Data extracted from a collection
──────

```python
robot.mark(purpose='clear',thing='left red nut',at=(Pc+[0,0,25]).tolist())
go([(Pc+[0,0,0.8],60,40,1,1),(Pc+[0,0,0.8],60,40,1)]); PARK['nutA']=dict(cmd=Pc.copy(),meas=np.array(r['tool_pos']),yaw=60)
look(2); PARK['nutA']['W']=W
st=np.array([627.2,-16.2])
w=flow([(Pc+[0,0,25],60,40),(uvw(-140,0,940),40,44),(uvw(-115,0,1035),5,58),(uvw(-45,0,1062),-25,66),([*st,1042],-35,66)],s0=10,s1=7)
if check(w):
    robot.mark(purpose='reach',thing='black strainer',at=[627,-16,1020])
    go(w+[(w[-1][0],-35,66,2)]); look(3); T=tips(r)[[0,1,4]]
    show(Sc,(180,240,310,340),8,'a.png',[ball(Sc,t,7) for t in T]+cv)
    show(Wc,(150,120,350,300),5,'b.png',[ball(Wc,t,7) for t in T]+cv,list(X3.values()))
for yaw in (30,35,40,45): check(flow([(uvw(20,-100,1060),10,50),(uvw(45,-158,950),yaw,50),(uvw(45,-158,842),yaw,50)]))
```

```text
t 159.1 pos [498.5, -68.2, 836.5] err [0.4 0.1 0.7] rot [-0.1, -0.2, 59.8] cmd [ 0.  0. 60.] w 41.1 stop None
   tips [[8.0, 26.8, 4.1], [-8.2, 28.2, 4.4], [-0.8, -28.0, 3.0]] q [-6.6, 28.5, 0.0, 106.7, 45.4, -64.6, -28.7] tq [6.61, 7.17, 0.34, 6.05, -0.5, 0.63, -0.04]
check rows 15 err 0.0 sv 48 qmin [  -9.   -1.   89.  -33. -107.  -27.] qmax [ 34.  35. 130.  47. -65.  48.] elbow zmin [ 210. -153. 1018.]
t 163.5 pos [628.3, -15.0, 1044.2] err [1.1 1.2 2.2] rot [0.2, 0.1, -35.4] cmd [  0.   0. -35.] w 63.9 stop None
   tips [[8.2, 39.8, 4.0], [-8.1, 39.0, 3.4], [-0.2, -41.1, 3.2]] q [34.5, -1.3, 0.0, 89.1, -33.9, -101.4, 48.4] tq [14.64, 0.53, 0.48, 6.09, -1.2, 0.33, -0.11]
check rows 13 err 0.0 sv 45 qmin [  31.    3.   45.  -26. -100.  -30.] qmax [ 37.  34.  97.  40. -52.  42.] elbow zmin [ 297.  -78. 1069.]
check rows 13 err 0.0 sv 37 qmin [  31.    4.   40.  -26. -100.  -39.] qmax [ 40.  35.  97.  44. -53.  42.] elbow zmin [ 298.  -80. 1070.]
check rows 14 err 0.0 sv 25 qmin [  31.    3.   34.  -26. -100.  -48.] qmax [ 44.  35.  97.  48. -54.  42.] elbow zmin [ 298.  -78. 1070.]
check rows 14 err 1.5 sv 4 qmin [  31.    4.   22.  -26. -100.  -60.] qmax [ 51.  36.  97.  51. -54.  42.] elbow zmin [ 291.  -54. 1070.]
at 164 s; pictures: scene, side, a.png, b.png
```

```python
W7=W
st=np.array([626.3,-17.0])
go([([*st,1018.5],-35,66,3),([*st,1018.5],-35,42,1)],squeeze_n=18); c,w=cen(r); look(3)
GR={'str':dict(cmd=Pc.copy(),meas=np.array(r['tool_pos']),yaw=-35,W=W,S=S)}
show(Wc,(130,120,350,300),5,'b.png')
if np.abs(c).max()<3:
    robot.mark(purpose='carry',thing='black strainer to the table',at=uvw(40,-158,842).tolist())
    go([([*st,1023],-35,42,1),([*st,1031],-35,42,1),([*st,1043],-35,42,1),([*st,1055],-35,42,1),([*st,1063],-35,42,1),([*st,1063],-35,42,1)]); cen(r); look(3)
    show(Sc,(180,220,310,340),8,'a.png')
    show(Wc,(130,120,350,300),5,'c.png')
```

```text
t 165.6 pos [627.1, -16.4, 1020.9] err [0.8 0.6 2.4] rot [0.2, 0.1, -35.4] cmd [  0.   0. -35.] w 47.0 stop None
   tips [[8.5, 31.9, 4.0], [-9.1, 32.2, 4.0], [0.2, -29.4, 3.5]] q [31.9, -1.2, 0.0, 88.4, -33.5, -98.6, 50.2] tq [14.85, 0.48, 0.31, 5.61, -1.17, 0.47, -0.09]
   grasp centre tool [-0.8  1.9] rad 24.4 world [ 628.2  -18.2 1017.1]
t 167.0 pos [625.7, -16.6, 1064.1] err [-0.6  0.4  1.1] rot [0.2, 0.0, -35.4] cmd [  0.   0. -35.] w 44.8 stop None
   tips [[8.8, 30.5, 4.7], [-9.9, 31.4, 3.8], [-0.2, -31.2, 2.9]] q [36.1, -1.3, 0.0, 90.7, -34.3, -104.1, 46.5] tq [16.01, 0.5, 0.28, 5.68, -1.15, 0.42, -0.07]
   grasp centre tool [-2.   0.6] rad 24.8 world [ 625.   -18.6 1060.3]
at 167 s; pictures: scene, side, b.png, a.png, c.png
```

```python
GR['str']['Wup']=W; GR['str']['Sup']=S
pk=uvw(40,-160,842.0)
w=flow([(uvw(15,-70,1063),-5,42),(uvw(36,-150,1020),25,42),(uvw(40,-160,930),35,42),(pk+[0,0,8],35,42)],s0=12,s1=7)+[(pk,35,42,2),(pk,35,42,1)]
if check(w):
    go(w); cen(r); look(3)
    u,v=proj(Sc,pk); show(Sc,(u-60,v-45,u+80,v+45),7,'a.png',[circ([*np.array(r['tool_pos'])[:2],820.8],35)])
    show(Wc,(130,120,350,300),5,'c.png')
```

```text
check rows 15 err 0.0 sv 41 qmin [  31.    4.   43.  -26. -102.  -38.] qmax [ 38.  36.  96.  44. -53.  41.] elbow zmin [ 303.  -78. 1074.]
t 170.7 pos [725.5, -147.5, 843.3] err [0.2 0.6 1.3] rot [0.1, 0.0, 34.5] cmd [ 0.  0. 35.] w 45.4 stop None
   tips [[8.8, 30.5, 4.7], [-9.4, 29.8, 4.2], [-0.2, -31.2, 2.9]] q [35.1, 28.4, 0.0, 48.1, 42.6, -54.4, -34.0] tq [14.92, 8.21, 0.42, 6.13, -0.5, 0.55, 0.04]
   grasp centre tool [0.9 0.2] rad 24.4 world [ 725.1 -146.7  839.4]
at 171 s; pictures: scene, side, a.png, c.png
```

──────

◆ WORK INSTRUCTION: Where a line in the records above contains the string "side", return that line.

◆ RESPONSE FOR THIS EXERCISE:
at 164 s; pictures: scene, side, a.png, b.png
at 167 s; pictures: scene, side, b.png, a.png, c.png
at 171 s; pictures: scene, side, a.png, c.png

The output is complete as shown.